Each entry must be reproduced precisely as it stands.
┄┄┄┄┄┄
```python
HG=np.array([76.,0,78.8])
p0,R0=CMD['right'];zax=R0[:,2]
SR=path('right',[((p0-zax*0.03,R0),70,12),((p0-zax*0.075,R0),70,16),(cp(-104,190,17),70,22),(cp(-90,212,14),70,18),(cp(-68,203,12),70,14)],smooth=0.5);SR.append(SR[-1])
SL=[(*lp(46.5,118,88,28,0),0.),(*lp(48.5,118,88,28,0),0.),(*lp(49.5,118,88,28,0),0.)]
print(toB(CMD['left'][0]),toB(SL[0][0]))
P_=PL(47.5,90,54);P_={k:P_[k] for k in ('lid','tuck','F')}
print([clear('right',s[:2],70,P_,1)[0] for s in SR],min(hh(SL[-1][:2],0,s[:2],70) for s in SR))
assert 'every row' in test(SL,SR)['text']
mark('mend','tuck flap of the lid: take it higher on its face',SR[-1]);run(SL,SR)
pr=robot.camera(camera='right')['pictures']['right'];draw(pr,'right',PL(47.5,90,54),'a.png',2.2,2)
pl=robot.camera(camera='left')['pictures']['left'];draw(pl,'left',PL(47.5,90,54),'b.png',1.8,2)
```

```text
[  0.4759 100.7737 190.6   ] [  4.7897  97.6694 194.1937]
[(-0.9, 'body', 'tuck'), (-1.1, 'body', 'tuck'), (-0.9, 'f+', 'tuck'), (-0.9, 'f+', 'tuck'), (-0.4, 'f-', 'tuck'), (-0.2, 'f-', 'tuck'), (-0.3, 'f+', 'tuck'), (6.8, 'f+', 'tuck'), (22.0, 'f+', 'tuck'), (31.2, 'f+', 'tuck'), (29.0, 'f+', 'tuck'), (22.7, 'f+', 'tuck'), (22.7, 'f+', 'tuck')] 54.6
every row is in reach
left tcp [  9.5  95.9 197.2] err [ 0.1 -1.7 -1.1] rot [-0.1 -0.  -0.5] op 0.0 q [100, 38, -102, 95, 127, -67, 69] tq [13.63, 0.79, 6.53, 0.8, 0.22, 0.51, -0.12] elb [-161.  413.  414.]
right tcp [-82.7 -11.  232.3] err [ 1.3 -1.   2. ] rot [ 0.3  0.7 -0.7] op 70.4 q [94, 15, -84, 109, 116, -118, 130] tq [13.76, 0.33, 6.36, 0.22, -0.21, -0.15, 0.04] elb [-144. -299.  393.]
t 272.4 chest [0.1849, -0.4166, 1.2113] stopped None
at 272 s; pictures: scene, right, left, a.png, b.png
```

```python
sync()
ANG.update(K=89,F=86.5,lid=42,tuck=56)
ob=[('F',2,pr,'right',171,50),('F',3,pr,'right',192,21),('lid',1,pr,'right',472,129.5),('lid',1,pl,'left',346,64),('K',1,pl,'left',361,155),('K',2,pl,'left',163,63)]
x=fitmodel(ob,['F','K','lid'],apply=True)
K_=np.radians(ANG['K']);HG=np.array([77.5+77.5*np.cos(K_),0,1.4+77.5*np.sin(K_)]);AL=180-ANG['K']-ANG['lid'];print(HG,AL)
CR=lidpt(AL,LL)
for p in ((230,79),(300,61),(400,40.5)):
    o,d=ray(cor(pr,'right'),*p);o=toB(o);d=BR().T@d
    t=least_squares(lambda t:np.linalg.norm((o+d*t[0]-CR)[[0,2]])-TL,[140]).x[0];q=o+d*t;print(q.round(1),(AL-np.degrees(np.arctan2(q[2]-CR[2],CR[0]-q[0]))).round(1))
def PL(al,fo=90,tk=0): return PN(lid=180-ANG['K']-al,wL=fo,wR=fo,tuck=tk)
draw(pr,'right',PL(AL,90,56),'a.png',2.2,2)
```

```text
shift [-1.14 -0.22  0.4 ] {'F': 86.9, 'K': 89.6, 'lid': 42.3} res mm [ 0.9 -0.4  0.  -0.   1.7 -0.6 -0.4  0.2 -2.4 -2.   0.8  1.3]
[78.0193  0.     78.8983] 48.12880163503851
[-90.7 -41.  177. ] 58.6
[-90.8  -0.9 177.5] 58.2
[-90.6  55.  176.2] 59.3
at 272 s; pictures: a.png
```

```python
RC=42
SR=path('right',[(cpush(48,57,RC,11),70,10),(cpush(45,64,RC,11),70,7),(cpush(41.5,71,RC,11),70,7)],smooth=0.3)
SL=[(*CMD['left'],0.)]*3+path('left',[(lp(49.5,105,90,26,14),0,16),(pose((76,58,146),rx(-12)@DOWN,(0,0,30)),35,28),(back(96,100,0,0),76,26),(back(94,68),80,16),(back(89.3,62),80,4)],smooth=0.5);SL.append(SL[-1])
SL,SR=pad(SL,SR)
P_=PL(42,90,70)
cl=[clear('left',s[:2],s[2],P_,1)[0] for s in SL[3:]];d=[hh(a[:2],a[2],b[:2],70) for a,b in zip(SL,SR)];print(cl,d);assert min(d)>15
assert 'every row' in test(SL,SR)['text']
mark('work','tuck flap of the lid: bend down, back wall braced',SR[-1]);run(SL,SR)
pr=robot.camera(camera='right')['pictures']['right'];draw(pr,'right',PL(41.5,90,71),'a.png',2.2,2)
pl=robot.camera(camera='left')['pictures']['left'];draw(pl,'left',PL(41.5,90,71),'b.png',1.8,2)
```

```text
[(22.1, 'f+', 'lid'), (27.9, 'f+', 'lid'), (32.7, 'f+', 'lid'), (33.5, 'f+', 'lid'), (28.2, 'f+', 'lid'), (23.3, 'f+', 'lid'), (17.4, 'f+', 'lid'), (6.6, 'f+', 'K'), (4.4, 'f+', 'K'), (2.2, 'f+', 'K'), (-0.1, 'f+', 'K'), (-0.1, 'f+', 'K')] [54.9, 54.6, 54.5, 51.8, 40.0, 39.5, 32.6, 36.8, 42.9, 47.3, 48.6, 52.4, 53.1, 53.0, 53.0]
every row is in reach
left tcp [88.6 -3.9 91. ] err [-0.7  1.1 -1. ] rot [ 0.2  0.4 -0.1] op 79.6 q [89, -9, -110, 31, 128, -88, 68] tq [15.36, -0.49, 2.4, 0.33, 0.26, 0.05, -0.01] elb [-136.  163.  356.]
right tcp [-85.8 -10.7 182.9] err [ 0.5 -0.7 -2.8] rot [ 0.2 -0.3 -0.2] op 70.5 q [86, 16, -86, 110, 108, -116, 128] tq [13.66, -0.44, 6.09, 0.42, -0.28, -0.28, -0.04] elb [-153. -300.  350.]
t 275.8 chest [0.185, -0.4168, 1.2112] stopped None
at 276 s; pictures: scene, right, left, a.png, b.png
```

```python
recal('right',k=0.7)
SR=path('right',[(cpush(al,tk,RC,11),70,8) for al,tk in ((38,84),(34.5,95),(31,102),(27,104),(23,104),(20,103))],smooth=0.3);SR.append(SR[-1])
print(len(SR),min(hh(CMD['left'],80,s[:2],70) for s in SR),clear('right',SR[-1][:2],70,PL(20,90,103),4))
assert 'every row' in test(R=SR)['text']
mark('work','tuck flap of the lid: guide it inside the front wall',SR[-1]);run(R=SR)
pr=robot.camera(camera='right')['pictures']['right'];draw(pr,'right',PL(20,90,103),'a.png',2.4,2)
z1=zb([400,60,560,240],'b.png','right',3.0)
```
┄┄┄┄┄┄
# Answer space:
```python
HG=np.array([76.,0,78.8])
p0,R0=CMD['right'];zax=R0[:,2]
SR=path('right',[((p0-zax*0.03,R0),70,12),((p0-zax*0.075,R0),70,16),(cp(-104,190,17),70,22),(cp(-90,212,14),70,18),(cp(-68,203,12),70,14)],smooth=0.5);SR.append(SR[-1])
SL=[(*lp(46.5,118,88,28,0),0.),(*lp(48.5,118,88,28,0),0.),(*lp(49.5,118,88,28,0),0.)]
print(toB(CMD['left'][0]),toB(SL[0][0]))
P_=PL(47.5,90,54);P_={k:P_[k] for k in ('lid','tuck','F')}
print([clear('right',s[:2],70,P_,1)[0] for s in SR],min(hh(SL[-1][:2],0,s[:2],70) for s in SR))
assert 'every row' in test(SL,SR)['text']
mark('mend','tuck flap of the lid: take it higher on its face',SR[-1]);run(SL,SR)
pr=robot.camera(camera='right')['pictures']['right'];draw(pr,'right',PL(47.5,90,54),'a.png',2.2,2)
pl=robot.camera(camera='left')['pictures']['left'];draw(pl,'left',PL(47.5,90,54),'b.png',1.8,2)
```

```text
[  0.4759 100.7737 190.6   ] [  4.7897  97.6694 194.1937]
[(-0.9, 'body', 'tuck'), (-1.1, 'body', 'tuck'), (-0.9, 'f+', 'tuck'), (-0.9, 'f+', 'tuck'), (-0.4, 'f-', 'tuck'), (-0.2, 'f-', 'tuck'), (-0.3, 'f+', 'tuck'), (6.8, 'f+', 'tuck'), (22.0, 'f+', 'tuck'), (31.2, 'f+', 'tuck'), (29.0, 'f+', 'tuck'), (22.7, 'f+', 'tuck'), (22.7, 'f+', 'tuck')] 54.6
every row is in reach
left tcp [  9.5  95.9 197.2] err [ 0.1 -1.7 -1.1] rot [-0.1 -0.  -0.5] op 0.0 q [100, 38, -102, 95, 127, -67, 69] tq [13.63, 0.79, 6.53, 0.8, 0.22, 0.51, -0.12] elb [-161.  413.  414.]
right tcp [-82.7 -11.  232.3] err [ 1.3 -1.   2. ] rot [ 0.3  0.7 -0.7] op 70.4 q [94, 15, -84, 109, 116, -118, 130] tq [13.76, 0.33, 6.36, 0.22, -0.21, -0.15, 0.04] elb [-144. -299.  393.]
t 272.4 chest [0.1849, -0.4166, 1.2113] stopped None
at 272 s; pictures: scene, right, left, a.png, b.png
```

```python
sync()
ANG.update(K=89,F=86.5,lid=42,tuck=56)
ob=[('F',2,pr,'right',171,50),('F',3,pr,'right',192,21),('lid',1,pr,'right',472,129.5),('lid',1,pl,'left',346,64),('K',1,pl,'left',361,155),('K',2,pl,'left',163,63)]
x=fitmodel(ob,['F','K','lid'],apply=True)
K_=np.radians(ANG['K']);HG=np.array([77.5+77.5*np.cos(K_),0,1.4+77.5*np.sin(K_)]);AL=180-ANG['K']-ANG['lid'];print(HG,AL)
CR=lidpt(AL,LL)
for p in ((230,79),(300,61),(400,40.5)):
    o,d=ray(cor(pr,'right'),*p);o=toB(o);d=BR().T@d
    t=least_squares(lambda t:np.linalg.norm((o+d*t[0]-CR)[[0,2]])-TL,[140]).x[0];q=o+d*t;print(q.round(1),(AL-np.degrees(np.arctan2(q[2]-CR[2],CR[0]-q[0]))).round(1))
def PL(al,fo=90,tk=0): return PN(lid=180-ANG['K']-al,wL=fo,wR=fo,tuck=tk)
draw(pr,'right',PL(AL,90,56),'a.png',2.2,2)
```

```text
shift [-1.14 -0.22  0.4 ] {'F': 86.9, 'K': 89.6, 'lid': 42.3} res mm [ 0.9 -0.4  0.  -0.   1.7 -0.6 -0.4  0.2 -2.4 -2.   0.8  1.3]
[78.0193  0.     78.8983] 48.12880163503851
[-90.7 -41.  177. ] 58.6
[-90.8  -0.9 177.5] 58.2
[-90.6  55.  176.2] 59.3
at 272 s; pictures: a.png
```

```python
RC=42
SR=path('right',[(cpush(48,57,RC,11),70,10),(cpush(45,64,RC,11),70,7),(cpush(41.5,71,RC,11),70,7)],smooth=0.3)
SL=[(*CMD['left'],0.)]*3+path('left',[(lp(49.5,105,90,26,14),0,16),(pose((76,58,146),rx(-12)@DOWN,(0,0,30)),35,28),(back(96,100,0,0),76,26),(back(94,68),80,16),(back(89.3,62),80,4)],smooth=0.5);SL.append(SL[-1])
SL,SR=pad(SL,SR)
P_=PL(42,90,70)
cl=[clear('left',s[:2],s[2],P_,1)[0] for s in SL[3:]];d=[hh(a[:2],a[2],b[:2],70) for a,b in zip(SL,SR)];print(cl,d);assert min(d)>15
assert 'every row' in test(SL,SR)['text']
mark('work','tuck flap of the lid: bend down, back wall braced',SR[-1]);run(SL,SR)
pr=robot.camera(camera='right')['pictures']['right'];draw(pr,'right',PL(41.5,90,71),'a.png',2.2,2)
pl=robot.camera(camera='left')['pictures']['left'];draw(pl,'left',PL(41.5,90,71),'b.png',1.8,2)
```

```text
[(22.1, 'f+', 'lid'), (27.9, 'f+', 'lid'), (32.7, 'f+', 'lid'), (33.5, 'f+', 'lid'), (28.2, 'f+', 'lid'), (23.3, 'f+', 'lid'), (17.4, 'f+', 'lid'), (6.6, 'f+', 'K'), (4.4, 'f+', 'K'), (2.2, 'f+', 'K'), (-0.1, 'f+', 'K'), (-0.1, 'f+', 'K')] [54.9, 54.6, 54.5, 51.8, 40.0, 39.5, 32.6, 36.8, 42.9, 47.3, 48.6, 52.4, 53.1, 53.0, 53.0]
every row is in reach
left tcp [88.6 -3.9 91. ] err [-0.7  1.1 -1. ] rot [ 0.2  0.4 -0.1] op 79.6 q [89, -9, -110, 31, 128, -88, 68] tq [15.36, -0.49, 2.4, 0.33, 0.26, 0.05, -0.01] elb [-136.  163.  356.]
right tcp [-85.8 -10.7 182.9] err [ 0.5 -0.7 -2.8] rot [ 0.2 -0.3 -0.2] op 70.5 q [86, 16, -86, 110, 108, -116, 128] tq [13.66, -0.44, 6.09, 0.42, -0.28, -0.28, -0.04] elb [-153. -300.  350.]
t 275.8 chest [0.185, -0.4168, 1.2112] stopped None
at 276 s; pictures: scene, right, left, a.png, b.png
```

```python
recal('right',k=0.7)
SR=path('right',[(cpush(al,tk,RC,11),70,8) for al,tk in ((38,84),(34.5,95),(31,102),(27,104),(23,104),(20,103))],smooth=0.3);SR.append(SR[-1])
print(len(SR),min(hh(CMD['left'],80,s[:2],70) for s in SR),clear('right',SR[-1][:2],70,PL(20,90,103),4))
assert 'every row' in test(R=SR)['text']
mark('work','tuck flap of the lid: guide it inside the front wall',SR[-1]);run(R=SR)
pr=robot.camera(camera='right')['pictures']['right'];draw(pr,'right',PL(20,90,103),'a.png',2.4,2)
z1=zb([400,60,560,240],'b.png','right',3.0)
```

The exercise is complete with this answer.